Ce dimanche 26 octobre, une onde de choc traverse la communauté catholique de Goma. À l’hôpital Charité Maternelle, Monseigneur Faustin Ngabu, l’ancien pilier spirituel du diocèse, s’éteint à 10h30 après un long combat contre la maladie. À 90 ans, celui qui avait dirigé le diocèse pendant près de quatre décennies laisse derrière lui un héritage aussi vaste que les défis de cette région tourmentée du Nord-Kivu.
« C’est comme si nous avions perdu notre père », confie un fidèle rencontré devant la cathédrale de Goma. « Monseigneur Ngabu, c’était plus qu’un évêque, c’était un rocher dans la tempête. Dans cette région où tout semble s’écrouler, il tenait bon. » Ce témoignage reflète l’émotion palpable dans les rues de Goma, ville qui doit tant à cet homme d’Église exceptionnel.
Qui était vraiment cet homme qui a dirigé le diocèse de Goma de 1974 à 2010 ? Né en 1935 à Lokwa, Faustin Ngabu est ordonné prêtre le 21 décembre 1963. Le 7 septembre 1974, il devient évêque de Goma, succédant à Monseigneur Joseph Mikararanga Busimba. Trente-six années de ministère épiscopal qui verront le diocèse se transformer profondément, malgré les conflits armés, les tensions ethniques et les éruptions volcaniques qui frappent régulièrement la région.
Sa devise épiscopale, « Que tous soient un », n’était pas qu’une simple formule. Elle guidait chacune de ses actions dans cette province du Nord-Kivu déchirée par les divisions. Comment cet homme a-t-il réussi à maintenir l’unité dans une région si souvent au bord de l’implosion ? Par une présence constante, un engagement sans faille et une vision pastorale qui transcendait les clivages.
Sous sa direction, le paysage religieux et social de Goma s’est considérablement développé. Création des paroisses de Binja, Notre-Dame d’Afrique de Katoyi, Miséricorde divine de Sake et Bienheureuse Anuarite de Himbi. Mise en place d’hôpitaux et de centres de santé mentale à Kyeshero. Autant de réalisations qui témoignent d’une vision holistique du développement, mêlant spiritualité et action sociale concrète.
Le rôle de Mgr Ngabu au sein de la Conférence épiscopale nationale du Congo (CENCO) fut tout aussi déterminant. Son expérience et sa sagesse ont influencé bien au-delà les frontières de son diocèse. En novembre 2024, le diocèse célébrait ses 65 ans d’érection canonique et, fait rare parmi les évêques africains, les 50 ans d’épiscopat de Mgr Ngabu. Une carrière exceptionnelle couronnée par ce jubilé historique.
Aujourd’hui, face à cette disparition, comment la communauté catholique de Goma va-t-elle poursuivre l’œuvre de ce bâtisseur ? Le diocèse invite tous les fidèles à prier pour le repos de l’âme de celui qui les a guidés pendant si longtemps. En attendant la publication du programme du deuil, une question se pose : qui pourra reprendre le flambeau de cet infatigable artisan de paix ?
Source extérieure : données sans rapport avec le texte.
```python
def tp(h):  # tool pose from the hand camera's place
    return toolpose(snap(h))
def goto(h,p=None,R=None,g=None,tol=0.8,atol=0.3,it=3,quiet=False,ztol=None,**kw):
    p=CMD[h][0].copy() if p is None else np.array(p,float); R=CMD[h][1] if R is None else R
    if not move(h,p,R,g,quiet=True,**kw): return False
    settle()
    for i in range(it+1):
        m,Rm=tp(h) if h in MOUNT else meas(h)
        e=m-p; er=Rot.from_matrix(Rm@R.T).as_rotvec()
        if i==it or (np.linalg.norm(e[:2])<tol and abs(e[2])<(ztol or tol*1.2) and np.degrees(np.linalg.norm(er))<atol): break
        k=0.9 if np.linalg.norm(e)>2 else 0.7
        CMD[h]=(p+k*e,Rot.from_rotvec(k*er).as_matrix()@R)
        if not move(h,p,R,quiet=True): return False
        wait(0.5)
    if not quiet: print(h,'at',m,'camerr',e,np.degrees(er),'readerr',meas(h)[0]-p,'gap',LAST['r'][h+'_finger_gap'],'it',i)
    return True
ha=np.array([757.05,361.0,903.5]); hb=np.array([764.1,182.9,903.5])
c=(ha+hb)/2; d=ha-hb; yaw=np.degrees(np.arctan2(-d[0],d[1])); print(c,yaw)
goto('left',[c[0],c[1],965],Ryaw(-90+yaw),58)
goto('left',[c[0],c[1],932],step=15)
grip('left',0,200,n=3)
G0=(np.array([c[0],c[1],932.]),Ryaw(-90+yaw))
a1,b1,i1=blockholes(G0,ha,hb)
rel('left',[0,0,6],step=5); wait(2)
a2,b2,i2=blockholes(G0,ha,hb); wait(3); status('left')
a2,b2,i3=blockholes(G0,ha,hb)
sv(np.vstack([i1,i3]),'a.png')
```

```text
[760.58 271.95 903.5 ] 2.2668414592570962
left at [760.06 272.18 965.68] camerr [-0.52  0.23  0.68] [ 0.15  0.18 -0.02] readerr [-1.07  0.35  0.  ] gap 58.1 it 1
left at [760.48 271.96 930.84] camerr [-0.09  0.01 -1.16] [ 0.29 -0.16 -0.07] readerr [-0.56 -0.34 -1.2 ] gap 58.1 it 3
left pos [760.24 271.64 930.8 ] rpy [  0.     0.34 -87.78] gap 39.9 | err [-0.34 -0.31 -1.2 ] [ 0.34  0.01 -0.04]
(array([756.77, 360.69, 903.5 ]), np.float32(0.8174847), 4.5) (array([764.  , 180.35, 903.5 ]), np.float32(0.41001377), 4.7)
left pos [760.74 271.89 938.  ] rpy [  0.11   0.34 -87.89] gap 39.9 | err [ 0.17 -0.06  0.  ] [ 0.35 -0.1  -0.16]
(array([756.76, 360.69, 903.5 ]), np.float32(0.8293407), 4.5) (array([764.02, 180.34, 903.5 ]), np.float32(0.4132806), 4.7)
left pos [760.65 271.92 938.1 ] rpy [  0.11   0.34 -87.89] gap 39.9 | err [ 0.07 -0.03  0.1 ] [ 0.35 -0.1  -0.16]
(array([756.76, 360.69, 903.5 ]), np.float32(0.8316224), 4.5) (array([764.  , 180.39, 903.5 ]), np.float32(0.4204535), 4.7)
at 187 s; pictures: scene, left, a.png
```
La disparition de Monseigneur Faustin Ngabu intervient dans un contexte régional particulièrement fragile. Le Nord-Kivu, toujours en proie à l’insécurité et aux conflits armés, perd l’une de ses voix les plus respectées. Un médiateur naturel dont l’influence dépassait largement le cadre purement religieux. Son engagement pour la réconciliation et le développement social laisse un vide que d’autres devront combler.
Que restera-t-il de l’héritage de Mgr Ngabu ? Sans doute cette conviction profonde que même dans les situations les plus désespérées, l’unité et la foi peuvent triompher des divisions. Son parcours exceptionnel rappelle que le leadership spirituel, quand il est exercé avec humilité et détermination, peut transformer durablement une société.
Alors que Goma entre en deuil, la figure de Monseigneur Faustin Ngabu continuera d’inspirer les générations futures. Son combat pour l’unité, son dévouement pastoral et sa résilience face aux défis multiples du Nord-Kivu demeureront des références pour tous ceux qui œuvrent à construire une société plus juste et plus fraternelle dans cette région meurtrie.